Así, en las memorias de Edwards, Chile es un país cuya geografía se limita a unas cuantas cuadras del centro y las sombras que habitan son la arquitectura íntima del Estado. Por lo mismo, habría que comparar las memorias de Edwards con las de Donoso (cuya fragilidad es bestial y conmovedora), con las de Pilar Donoso (esas fotos de familia perturbadoras, donde Edwards es apenas un figurante) y con las novelas-río de Germán Marín (que ajustan cuentas sin pudor con el mismo periodo que narra el autor de Los convidados de piedra), por citar unos cuantos ejemplos recientes donde el acto del racconto se retuerce hasta volver doloroso cualquier gesto de memoria. Frente a esos textos, Los círculos morados se presenta como una mistificación más de un universo que desde hace un buen tiempo es un cliché. Porque no se trata de lo que Edwards recuerda sino cómo lo hace, describiendo un país donde se bebe “vino de lija”, la matanza del Seguro Obrero es un estruendo que se escucha de lejos desde una mansión y todos son parientes de algún Presidente de la República.
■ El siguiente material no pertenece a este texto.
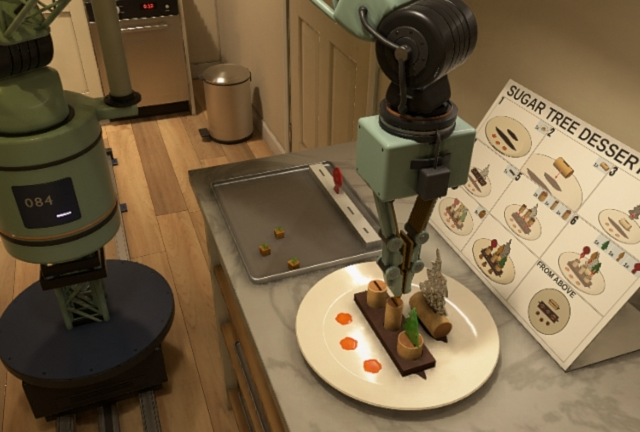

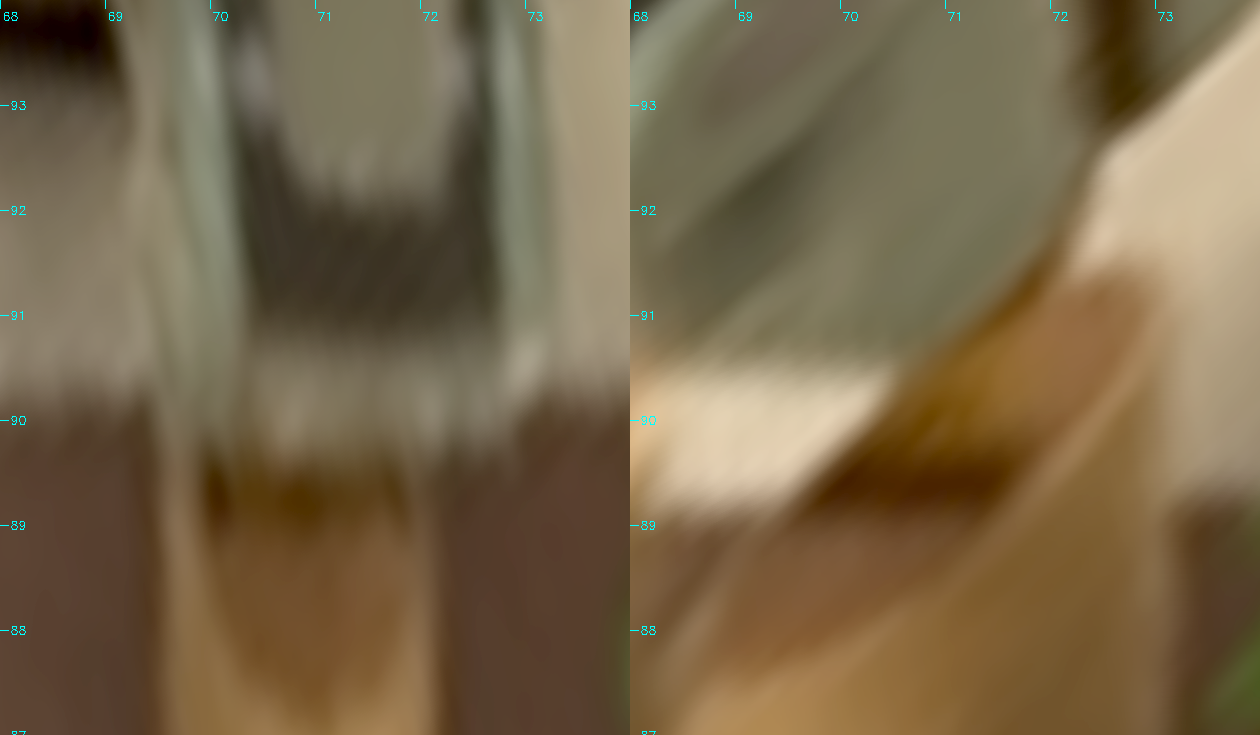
Finalmente, el volumen confirma la posición que su redactor ocupa en la literatura chilena, una especie de lugar marginal y menor, un espacio acaso ingenuo, determinado por esos libros (Persona non grata, Adiós, poeta) donde era capaz de quebrarse en dos sin apenas saberlo. Eso porque la condición volátil de sus crónicas anteriores acá cede a un memorialismo comedido que demuestra que la fuga (fuga de clase, de país, política y lengua) que su autor empezó con El patio (1952) terminó fracasando rotundamente, al punto de hacer suya la confesión de Enrique Lihn (quien le inspiró una novela malísima, La Casa de Dostoievsky): “Nunca salí del horroroso Chile”.
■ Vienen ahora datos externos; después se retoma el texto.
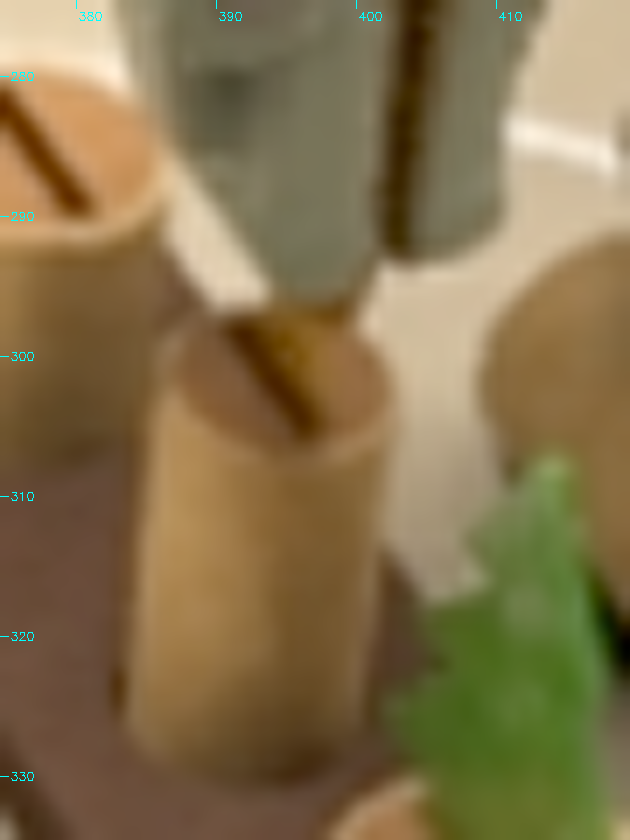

En ese congelamiento, en esa parálisis, al narrador del libro sólo le queda, de modo terminal e inútil, clavar con alfileres en el libro las siluetas de unos cuantos apellidos. Porque ese personaje que Edwards se inventa para contar su propia vida pudo ser un perdido (como su tío Joaquín), pero volvió a casa. Quizás en esa vuelta estaba todo, pues se trataba del peso de la noche retornando apenas como una literatura hecha de una heráldica de escudos invisibles, tejida con viñetas que ya hemos leído antes, ya sea como ficción o como crónica. Es el orden insoportable de una literatura que se define por lo que les sucede a unas cuantas familias de Chile, acaso cincuenta o doscientas, como calcula el mismo Edwards en su libro. Ahí, está la paradoja de una escritura que se revela al final como un misterio hueco, presentando una moraleja feroz y terminal que confirma lo que sospechábamos de su autor desde hace ya un tiempo: que a pesar de viajar por el mundo, su literatura nunca huyó de la sombra de esos caserones que alguna vez bordearon el cerro Santa Lucía.